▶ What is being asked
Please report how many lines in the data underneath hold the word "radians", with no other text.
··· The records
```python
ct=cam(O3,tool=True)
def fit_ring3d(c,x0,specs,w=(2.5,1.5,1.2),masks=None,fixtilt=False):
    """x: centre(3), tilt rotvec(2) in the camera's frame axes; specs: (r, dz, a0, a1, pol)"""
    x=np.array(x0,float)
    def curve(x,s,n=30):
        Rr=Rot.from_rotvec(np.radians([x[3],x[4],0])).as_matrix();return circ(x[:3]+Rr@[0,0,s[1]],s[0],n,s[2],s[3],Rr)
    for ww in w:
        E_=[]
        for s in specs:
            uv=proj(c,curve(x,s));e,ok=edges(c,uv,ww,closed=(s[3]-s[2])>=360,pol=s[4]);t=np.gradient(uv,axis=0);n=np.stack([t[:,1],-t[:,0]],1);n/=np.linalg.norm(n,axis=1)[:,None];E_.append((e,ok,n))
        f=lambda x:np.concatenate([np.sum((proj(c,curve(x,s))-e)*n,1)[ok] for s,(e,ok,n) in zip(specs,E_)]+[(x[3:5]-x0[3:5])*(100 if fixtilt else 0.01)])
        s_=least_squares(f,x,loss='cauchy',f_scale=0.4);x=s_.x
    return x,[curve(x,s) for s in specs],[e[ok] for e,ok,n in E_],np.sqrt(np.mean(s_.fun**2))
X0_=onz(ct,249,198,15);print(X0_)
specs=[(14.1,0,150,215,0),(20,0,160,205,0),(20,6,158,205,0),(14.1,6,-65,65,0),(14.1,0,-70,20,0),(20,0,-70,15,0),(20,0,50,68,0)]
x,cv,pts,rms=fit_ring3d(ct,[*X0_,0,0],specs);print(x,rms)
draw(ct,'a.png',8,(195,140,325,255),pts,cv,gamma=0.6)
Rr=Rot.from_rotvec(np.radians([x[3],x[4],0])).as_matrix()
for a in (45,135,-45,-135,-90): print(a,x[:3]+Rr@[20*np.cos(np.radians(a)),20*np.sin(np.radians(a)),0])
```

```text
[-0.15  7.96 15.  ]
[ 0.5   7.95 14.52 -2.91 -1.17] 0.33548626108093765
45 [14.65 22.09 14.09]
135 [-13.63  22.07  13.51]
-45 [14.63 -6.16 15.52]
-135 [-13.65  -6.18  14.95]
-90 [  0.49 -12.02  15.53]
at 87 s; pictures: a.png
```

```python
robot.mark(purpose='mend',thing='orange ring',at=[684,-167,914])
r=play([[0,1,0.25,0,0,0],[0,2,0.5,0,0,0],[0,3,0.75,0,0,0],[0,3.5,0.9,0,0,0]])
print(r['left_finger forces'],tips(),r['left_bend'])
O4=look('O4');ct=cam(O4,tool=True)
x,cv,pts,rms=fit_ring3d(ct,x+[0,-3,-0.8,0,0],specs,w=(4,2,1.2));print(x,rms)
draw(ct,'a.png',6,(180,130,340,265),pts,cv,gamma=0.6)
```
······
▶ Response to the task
3